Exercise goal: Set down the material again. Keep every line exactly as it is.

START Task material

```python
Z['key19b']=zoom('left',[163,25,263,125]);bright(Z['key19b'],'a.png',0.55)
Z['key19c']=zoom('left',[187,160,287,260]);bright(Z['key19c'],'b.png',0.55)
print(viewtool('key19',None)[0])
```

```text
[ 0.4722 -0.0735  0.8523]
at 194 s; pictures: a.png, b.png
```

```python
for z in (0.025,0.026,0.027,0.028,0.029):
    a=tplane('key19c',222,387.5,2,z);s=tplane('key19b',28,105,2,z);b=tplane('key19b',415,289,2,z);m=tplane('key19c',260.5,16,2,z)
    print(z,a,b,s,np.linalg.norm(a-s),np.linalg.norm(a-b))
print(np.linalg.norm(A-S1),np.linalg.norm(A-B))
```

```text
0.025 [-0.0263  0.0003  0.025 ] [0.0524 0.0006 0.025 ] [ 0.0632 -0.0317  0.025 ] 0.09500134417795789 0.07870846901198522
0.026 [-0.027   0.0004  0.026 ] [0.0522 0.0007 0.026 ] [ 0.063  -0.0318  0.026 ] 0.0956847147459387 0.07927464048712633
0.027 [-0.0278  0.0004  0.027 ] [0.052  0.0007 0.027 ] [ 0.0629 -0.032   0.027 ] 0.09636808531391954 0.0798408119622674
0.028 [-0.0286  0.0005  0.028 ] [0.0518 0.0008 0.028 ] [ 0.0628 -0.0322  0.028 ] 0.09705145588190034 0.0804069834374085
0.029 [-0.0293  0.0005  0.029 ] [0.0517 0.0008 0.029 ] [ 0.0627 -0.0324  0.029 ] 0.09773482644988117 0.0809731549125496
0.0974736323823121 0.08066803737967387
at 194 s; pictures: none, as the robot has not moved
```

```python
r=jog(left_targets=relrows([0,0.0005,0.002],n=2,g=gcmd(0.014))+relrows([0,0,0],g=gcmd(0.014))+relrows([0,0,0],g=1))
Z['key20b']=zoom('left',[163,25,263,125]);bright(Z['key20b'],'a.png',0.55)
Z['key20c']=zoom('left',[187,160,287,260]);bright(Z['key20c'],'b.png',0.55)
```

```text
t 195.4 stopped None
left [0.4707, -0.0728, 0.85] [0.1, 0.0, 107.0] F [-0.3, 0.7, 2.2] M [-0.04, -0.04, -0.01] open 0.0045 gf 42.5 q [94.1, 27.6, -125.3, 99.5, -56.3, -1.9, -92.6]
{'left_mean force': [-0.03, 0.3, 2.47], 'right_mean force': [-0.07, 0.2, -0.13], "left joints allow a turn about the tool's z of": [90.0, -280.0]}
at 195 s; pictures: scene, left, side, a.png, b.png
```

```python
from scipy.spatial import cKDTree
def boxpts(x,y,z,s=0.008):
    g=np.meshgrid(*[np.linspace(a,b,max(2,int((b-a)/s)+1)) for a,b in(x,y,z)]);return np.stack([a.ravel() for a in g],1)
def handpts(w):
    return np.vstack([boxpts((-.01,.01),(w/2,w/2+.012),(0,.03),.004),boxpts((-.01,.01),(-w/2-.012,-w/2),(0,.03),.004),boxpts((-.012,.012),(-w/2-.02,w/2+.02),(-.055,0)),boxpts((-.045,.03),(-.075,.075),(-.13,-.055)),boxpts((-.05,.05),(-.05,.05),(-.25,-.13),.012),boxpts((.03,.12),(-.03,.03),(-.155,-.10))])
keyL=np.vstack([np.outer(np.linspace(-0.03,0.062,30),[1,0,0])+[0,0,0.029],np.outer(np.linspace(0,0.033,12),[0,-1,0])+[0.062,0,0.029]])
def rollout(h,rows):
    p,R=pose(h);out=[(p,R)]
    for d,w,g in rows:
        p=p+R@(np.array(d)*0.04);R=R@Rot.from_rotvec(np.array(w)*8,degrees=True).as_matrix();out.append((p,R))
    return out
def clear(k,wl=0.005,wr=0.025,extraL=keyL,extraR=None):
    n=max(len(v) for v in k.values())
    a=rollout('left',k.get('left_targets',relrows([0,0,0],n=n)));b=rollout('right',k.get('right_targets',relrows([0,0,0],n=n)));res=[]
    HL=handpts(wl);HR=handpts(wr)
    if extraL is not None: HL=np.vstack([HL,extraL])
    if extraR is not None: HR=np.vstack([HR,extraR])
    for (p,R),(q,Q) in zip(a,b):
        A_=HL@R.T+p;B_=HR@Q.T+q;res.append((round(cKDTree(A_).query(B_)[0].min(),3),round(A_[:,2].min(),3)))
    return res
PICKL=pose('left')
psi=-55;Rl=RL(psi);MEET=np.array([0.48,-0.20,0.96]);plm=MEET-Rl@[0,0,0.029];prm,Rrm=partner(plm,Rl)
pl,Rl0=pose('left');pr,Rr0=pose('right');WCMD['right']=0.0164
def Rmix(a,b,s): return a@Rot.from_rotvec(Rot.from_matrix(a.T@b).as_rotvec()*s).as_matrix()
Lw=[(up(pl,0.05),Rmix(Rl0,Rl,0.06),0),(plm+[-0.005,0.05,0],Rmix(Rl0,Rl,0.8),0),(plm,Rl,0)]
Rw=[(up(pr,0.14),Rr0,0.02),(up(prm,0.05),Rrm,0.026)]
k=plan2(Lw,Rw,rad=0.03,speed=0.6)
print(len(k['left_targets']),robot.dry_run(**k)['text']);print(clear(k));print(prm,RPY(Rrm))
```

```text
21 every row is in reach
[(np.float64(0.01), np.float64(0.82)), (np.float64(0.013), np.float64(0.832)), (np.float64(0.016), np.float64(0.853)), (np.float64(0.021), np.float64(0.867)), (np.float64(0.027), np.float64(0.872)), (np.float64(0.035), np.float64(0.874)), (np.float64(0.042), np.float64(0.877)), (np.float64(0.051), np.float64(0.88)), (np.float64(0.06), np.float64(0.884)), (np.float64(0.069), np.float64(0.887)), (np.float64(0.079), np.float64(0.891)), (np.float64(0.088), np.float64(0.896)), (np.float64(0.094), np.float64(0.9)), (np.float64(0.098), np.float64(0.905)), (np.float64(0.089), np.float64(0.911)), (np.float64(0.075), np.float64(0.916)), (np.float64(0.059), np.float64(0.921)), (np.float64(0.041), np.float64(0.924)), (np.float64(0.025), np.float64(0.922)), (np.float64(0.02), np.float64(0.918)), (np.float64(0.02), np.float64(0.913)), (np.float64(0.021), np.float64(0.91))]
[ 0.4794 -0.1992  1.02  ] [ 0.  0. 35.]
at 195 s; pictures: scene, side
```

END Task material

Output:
```python
Z['key19b']=zoom('left',[163,25,263,125]);bright(Z['key19b'],'a.png',0.55)
Z['key19c']=zoom('left',[187,160,287,260]);bright(Z['key19c'],'b.png',0.55)
print(viewtool('key19',None)[0])
```

```text
[ 0.4722 -0.0735  0.8523]
at 194 s; pictures: a.png, b.png
```

```python
for z in (0.025,0.026,0.027,0.028,0.029):
    a=tplane('key19c',222,387.5,2,z);s=tplane('key19b',28,105,2,z);b=tplane('key19b',415,289,2,z);m=tplane('key19c',260.5,16,2,z)
    print(z,a,b,s,np.linalg.norm(a-s),np.linalg.norm(a-b))
print(np.linalg.norm(A-S1),np.linalg.norm(A-B))
```

```text
0.025 [-0.0263  0.0003  0.025 ] [0.0524 0.0006 0.025 ] [ 0.0632 -0.0317  0.025 ] 0.09500134417795789 0.07870846901198522
0.026 [-0.027   0.0004  0.026 ] [0.0522 0.0007 0.026 ] [ 0.063  -0.0318  0.026 ] 0.0956847147459387 0.07927464048712633
0.027 [-0.0278  0.0004  0.027 ] [0.052  0.0007 0.027 ] [ 0.0629 -0.032   0.027 ] 0.09636808531391954 0.0798408119622674
0.028 [-0.0286  0.0005  0.028 ] [0.0518 0.0008 0.028 ] [ 0.0628 -0.0322  0.028 ] 0.09705145588190034 0.0804069834374085
0.029 [-0.0293  0.0005  0.029 ] [0.0517 0.0008 0.029 ] [ 0.0627 -0.0324  0.029 ] 0.09773482644988117 0.0809731549125496
0.0974736323823121 0.08066803737967387
at 194 s; pictures: none, as the robot has not moved
```

```python
r=jog(left_targets=relrows([0,0.0005,0.002],n=2,g=gcmd(0.014))+relrows([0,0,0],g=gcmd(0.014))+relrows([0,0,0],g=1))
Z['key20b']=zoom('left',[163,25,263,125]);bright(Z['key20b'],'a.png',0.55)
Z['key20c']=zoom('left',[187,160,287,260]);bright(Z['key20c'],'b.png',0.55)
```

```text
t 195.4 stopped None
left [0.4707, -0.0728, 0.85] [0.1, 0.0, 107.0] F [-0.3, 0.7, 2.2] M [-0.04, -0.04, -0.01] open 0.0045 gf 42.5 q [94.1, 27.6, -125.3, 99.5, -56.3, -1.9, -92.6]
{'left_mean force': [-0.03, 0.3, 2.47], 'right_mean force': [-0.07, 0.2, -0.13], "left joints allow a turn about the tool's z of": [90.0, -280.0]}
at 195 s; pictures: scene, left, side, a.png, b.png
```

```python
from scipy.spatial import cKDTree
def boxpts(x,y,z,s=0.008):
    g=np.meshgrid(*[np.linspace(a,b,max(2,int((b-a)/s)+1)) for a,b in(x,y,z)]);return np.stack([a.ravel() for a in g],1)
def handpts(w):
    return np.vstack([boxpts((-.01,.01),(w/2,w/2+.012),(0,.03),.004),boxpts((-.01,.01),(-w/2-.012,-w/2),(0,.03),.004),boxpts((-.012,.012),(-w/2-.02,w/2+.02),(-.055,0)),boxpts((-.045,.03),(-.075,.075),(-.13,-.055)),boxpts((-.05,.05),(-.05,.05),(-.25,-.13),.012),boxpts((.03,.12),(-.03,.03),(-.155,-.10))])
keyL=np.vstack([np.outer(np.linspace(-0.03,0.062,30),[1,0,0])+[0,0,0.029],np.outer(np.linspace(0,0.033,12),[0,-1,0])+[0.062,0,0.029]])
def rollout(h,rows):
    p,R=pose(h);out=[(p,R)]
    for d,w,g in rows:
        p=p+R@(np.array(d)*0.04);R=R@Rot.from_rotvec(np.array(w)*8,degrees=True).as_matrix();out.append((p,R))
    return out
def clear(k,wl=0.005,wr=0.025,extraL=keyL,extraR=None):
    n=max(len(v) for v in k.values())
    a=rollout('left',k.get('left_targets',relrows([0,0,0],n=n)));b=rollout('right',k.get('right_targets',relrows([0,0,0],n=n)));res=[]
    HL=handpts(wl);HR=handpts(wr)
    if extraL is not None: HL=np.vstack([HL,extraL])
    if extraR is not None: HR=np.vstack([HR,extraR])
    for (p,R),(q,Q) in zip(a,b):
        A_=HL@R.T+p;B_=HR@Q.T+q;res.append((round(cKDTree(A_).query(B_)[0].min(),3),round(A_[:,2].min(),3)))
    return res
PICKL=pose('left')
psi=-55;Rl=RL(psi);MEET=np.array([0.48,-0.20,0.96]);plm=MEET-Rl@[0,0,0.029];prm,Rrm=partner(plm,Rl)
pl,Rl0=pose('left');pr,Rr0=pose('right');WCMD['right']=0.0164
def Rmix(a,b,s): return a@Rot.from_rotvec(Rot.from_matrix(a.T@b).as_rotvec()*s).as_matrix()
Lw=[(up(pl,0.05),Rmix(Rl0,Rl,0.06),0),(plm+[-0.005,0.05,0],Rmix(Rl0,Rl,0.8),0),(plm,Rl,0)]
Rw=[(up(pr,0.14),Rr0,0.02),(up(prm,0.05),Rrm,0.026)]
k=plan2(Lw,Rw,rad=0.03,speed=0.6)
print(len(k['left_targets']),robot.dry_run(**k)['text']);print(clear(k));print(prm,RPY(Rrm))
```

```text
21 every row is in reach
[(np.float64(0.01), np.float64(0.82)), (np.float64(0.013), np.float64(0.832)), (np.float64(0.016), np.float64(0.853)), (np.float64(0.021), np.float64(0.867)), (np.float64(0.027), np.float64(0.872)), (np.float64(0.035), np.float64(0.874)), (np.float64(0.042), np.float64(0.877)), (np.float64(0.051), np.float64(0.88)), (np.float64(0.06), np.float64(0.884)), (np.float64(0.069), np.float64(0.887)), (np.float64(0.079), np.float64(0.891)), (np.float64(0.088), np.float64(0.896)), (np.float64(0.094), np.float64(0.9)), (np.float64(0.098), np.float64(0.905)), (np.float64(0.089), np.float64(0.911)), (np.float64(0.075), np.float64(0.916)), (np.float64(0.059), np.float64(0.921)), (np.float64(0.041), np.float64(0.924)), (np.float64(0.025), np.float64(0.922)), (np.float64(0.02), np.float64(0.918)), (np.float64(0.02), np.float64(0.913)), (np.float64(0.021), np.float64(0.91))]
[ 0.4794 -0.1992  1.02  ] [ 0.  0. 35.]
at 195 s; pictures: scene, side
```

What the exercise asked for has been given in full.